Major learning: the mind is the gatekeeper of our dreams, and the difference between performing within expectations, and into a whole new realm of possibility. Also, Energy Cake sounds delicious.

This is a book about the massive 2003 avalanche in the Selkirk range of BC, which resulted in 7 fatalities. The author Ken was the Assistant Guide on the trip, and this book is his story about the decisions that led to the avalanche, and his life afterward. I really, really enjoyed the chapters about the avalanche, as the story was fascinating, and I learned quite a bit about decision-making and snow safety from his story. I found myself less attached about three-quarters through the book when the narrative switches to tell the struggles he faced in his personal life following the avalanche, and I almost found this part to be more painful to read than the avalanche portion of the book. I would definitely recommend the book for its first half if you’re interested in skiing and avalanche safety.
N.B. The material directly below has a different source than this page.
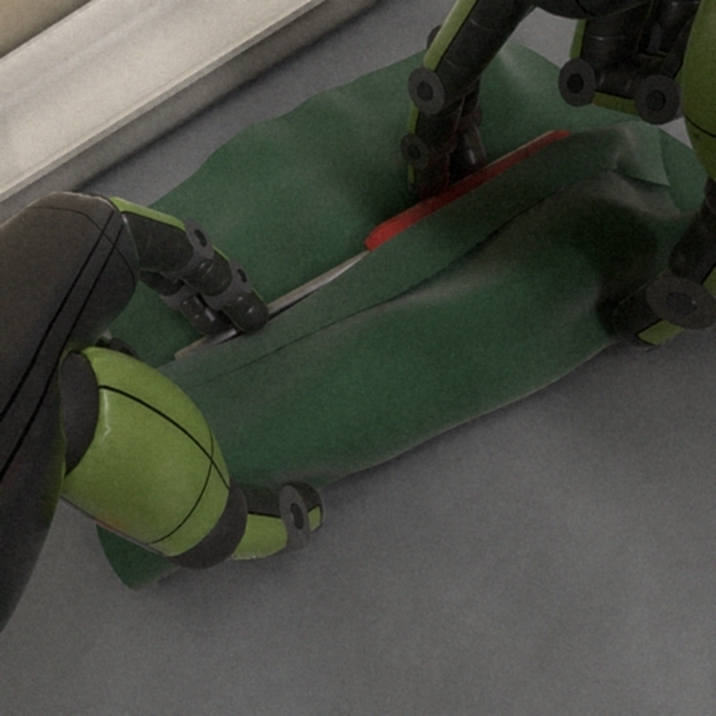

Major learning: social dynamics can be deadlier than any avalanche.

I picked this one up from a shop in Zion National Park a couple years ago, and I really enjoyed it. In the book you get to join Brendan as he moves into his station wagon after a breakup, and meanders across the most scenic wild places in ‘Merica– as he ponders life’s big questions. This book was a fun read because I’ve been, or plan to go to most of the places Brendan describes, and his stories really bring those places to life. Plus, it’s hard to go wrong with a good dirtbag dream story.
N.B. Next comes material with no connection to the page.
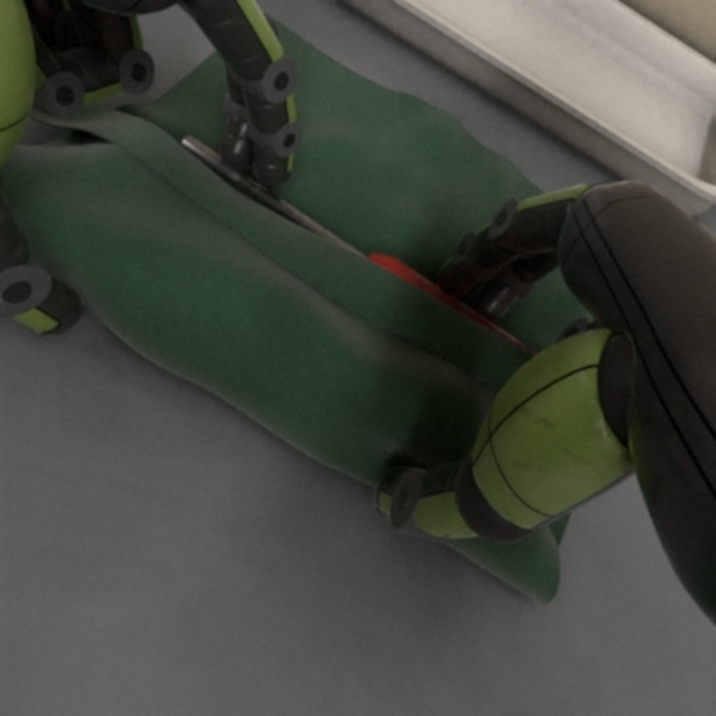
Major learning: if you move into your car and dirtgbag around the US, you may not solve all your problems, but you should definitely write about it.

Though this is not an adventure book per se, it really is from an entrepreneur standpoint. In this book, Phil Knight, Founder of Nike, describes the crazy journey he took to start and build Nike to where it is today. If you love your running shoes and you’re interested in entrepreneurship like me, this book will have you all-consumed for the next little while. Throw in interesting stories with idols like Steve Prefontaine & Michael Jordan, and you can’t go wrong.

Major learning: entrepreneurship involves more endurance than the most extreme endurance sport.

 

Films

This is my favourite adventure film. The film is about a group of three climbers who dream to climb The Shark’s Fin route of Meru in Northern India, a peak that’s eluded climbers as one of the toughest in the world.

“The layout of the 21,000-foot mountain’s perversely stacked obstacles makes it both a nightmare and an irresistible calling for some of the world’s toughest climbers. Hauling over 200 pounds of gear up 4,000-feet of technical, snowy, mixed ice and rock climbing is actually the simple part of this endeavor. After crossing that gauntlet you reach the Shark’s Fin itself: 1,500 feet of smooth, nearly featureless granite. There are few pre-existing fissures, cracks or footwalls. It is simply a straight sheet of overhanging rock.” (Source: Meru Film)

Expect the amazing scenery and intensity of a typical mountaineering film, plus incredible characters and a great storyline.

Major learning: Jimmy, Conrad and Renan are my idols…

This movie is such a spin from a typical hard-core adventure film. It’s adorable. Set in New Zealand, it’s a tale about a trouble-causing adoption kid, and an unlikely adventure with his new foster uncle in the NZ backcountry. The film is heart-warming and humorous, and loaded with beautiful imagery of the NZ countryside. Watch it if you’re in the mood for something out of the ordinary.

Major learning: #1 Fat kids are funny. #2 NZ is beautiful. #3 Trails create great friendships.

I devoured this book in 2012 and still hadn’t watched the movie until last year. What a classic. I was really impressed with how closely the movie followed my vision from the book. Plus it’s got an amazing soundtrack, and beautiful imagery of all those places you’ve been and loved, or plan to go: Grand Canyon, Lake Mead, California Redwood forests, a shady downtown LA scene, Fairbanks… I loved having read the book first for this one, because it made the story seem less sad, having already gone through the emotions during the book.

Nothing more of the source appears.